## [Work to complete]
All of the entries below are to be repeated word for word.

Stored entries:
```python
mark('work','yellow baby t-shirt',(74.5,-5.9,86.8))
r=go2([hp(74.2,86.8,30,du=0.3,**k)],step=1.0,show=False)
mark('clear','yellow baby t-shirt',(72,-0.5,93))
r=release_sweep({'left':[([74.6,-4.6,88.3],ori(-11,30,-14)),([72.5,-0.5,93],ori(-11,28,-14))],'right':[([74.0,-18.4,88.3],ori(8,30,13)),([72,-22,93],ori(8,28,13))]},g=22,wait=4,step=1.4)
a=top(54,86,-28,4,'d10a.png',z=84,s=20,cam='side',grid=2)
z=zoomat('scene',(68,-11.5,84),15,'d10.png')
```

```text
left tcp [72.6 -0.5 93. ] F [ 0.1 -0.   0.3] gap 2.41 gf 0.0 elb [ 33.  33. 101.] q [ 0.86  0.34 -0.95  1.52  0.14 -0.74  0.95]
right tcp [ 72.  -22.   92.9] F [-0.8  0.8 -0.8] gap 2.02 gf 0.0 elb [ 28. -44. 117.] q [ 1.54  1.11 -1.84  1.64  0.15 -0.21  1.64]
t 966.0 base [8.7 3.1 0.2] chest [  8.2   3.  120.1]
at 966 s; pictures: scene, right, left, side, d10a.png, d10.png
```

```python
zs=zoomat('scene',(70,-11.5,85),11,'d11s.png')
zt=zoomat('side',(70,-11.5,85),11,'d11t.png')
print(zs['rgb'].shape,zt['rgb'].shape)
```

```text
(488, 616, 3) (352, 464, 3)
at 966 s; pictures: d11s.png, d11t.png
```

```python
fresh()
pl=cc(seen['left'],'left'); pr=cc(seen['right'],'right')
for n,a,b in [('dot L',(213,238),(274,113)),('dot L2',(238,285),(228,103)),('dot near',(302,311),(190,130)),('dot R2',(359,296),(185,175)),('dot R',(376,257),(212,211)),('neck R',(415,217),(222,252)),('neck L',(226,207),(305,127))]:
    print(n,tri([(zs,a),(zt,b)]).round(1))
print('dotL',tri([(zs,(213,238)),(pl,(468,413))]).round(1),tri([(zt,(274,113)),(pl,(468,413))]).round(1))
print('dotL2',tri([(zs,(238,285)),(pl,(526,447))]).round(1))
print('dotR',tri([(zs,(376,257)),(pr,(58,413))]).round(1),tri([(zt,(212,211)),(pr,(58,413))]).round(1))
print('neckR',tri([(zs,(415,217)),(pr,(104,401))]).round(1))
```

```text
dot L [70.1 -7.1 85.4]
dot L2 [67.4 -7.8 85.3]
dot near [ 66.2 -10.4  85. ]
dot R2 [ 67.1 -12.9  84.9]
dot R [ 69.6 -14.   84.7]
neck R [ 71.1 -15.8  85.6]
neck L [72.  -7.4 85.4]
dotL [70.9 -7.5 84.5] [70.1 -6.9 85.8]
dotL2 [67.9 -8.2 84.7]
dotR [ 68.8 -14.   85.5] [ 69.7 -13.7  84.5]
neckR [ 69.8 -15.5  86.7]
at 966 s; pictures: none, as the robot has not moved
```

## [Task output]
```python
mark('work','yellow baby t-shirt',(74.5,-5.9,86.8))
r=go2([hp(74.2,86.8,30,du=0.3,**k)],step=1.0,show=False)
mark('clear','yellow baby t-shirt',(72,-0.5,93))
r=release_sweep({'left':[([74.6,-4.6,88.3],ori(-11,30,-14)),([72.5,-0.5,93],ori(-11,28,-14))],'right':[([74.0,-18.4,88.3],ori(8,30,13)),([72,-22,93],ori(8,28,13))]},g=22,wait=4,step=1.4)
a=top(54,86,-28,4,'d10a.png',z=84,s=20,cam='side',grid=2)
z=zoomat('scene',(68,-11.5,84),15,'d10.png')
```

```text
left tcp [72.6 -0.5 93. ] F [ 0.1 -0.   0.3] gap 2.41 gf 0.0 elb [ 33.  33. 101.] q [ 0.86  0.34 -0.95  1.52  0.14 -0.74  0.95]
right tcp [ 72.  -22.   92.9] F [-0.8  0.8 -0.8] gap 2.02 gf 0.0 elb [ 28. -44. 117.] q [ 1.54  1.11 -1.84  1.64  0.15 -0.21  1.64]
t 966.0 base [8.7 3.1 0.2] chest [  8.2   3.  120.1]
at 966 s; pictures: scene, right, left, side, d10a.png, d10.png
```

```python
zs=zoomat('scene',(70,-11.5,85),11,'d11s.png')
zt=zoomat('side',(70,-11.5,85),11,'d11t.png')
print(zs['rgb'].shape,zt['rgb'].shape)
```

```text
(488, 616, 3) (352, 464, 3)
at 966 s; pictures: d11s.png, d11t.png
```

```python
fresh()
pl=cc(seen['left'],'left'); pr=cc(seen['right'],'right')
for n,a,b in [('dot L',(213,238),(274,113)),('dot L2',(238,285),(228,103)),('dot near',(302,311),(190,130)),('dot R2',(359,296),(185,175)),('dot R',(376,257),(212,211)),('neck R',(415,217),(222,252)),('neck L',(226,207),(305,127))]:
    print(n,tri([(zs,a),(zt,b)]).round(1))
print('dotL',tri([(zs,(213,238)),(pl,(468,413))]).round(1),tri([(zt,(274,113)),(pl,(468,413))]).round(1))
print('dotL2',tri([(zs,(238,285)),(pl,(526,447))]).round(1))
print('dotR',tri([(zs,(376,257)),(pr,(58,413))]).round(1),tri([(zt,(212,211)),(pr,(58,413))]).round(1))
print('neckR',tri([(zs,(415,217)),(pr,(104,401))]).round(1))
```

```text
dot L [70.1 -7.1 85.4]
dot L2 [67.4 -7.8 85.3]
dot near [ 66.2 -10.4  85. ]
dot R2 [ 67.1 -12.9  84.9]
dot R [ 69.6 -14.   84.7]
neck R [ 71.1 -15.8  85.6]
neck L [72.  -7.4 85.4]
dotL [70.9 -7.5 84.5] [70.1 -6.9 85.8]
dotL2 [67.9 -8.2 84.7]
dotR [ 68.8 -14.   85.5] [ 69.7 -13.7  84.5]
neckR [ 69.8 -15.5  86.7]
at 966 s; pictures: none, as the robot has not moved
```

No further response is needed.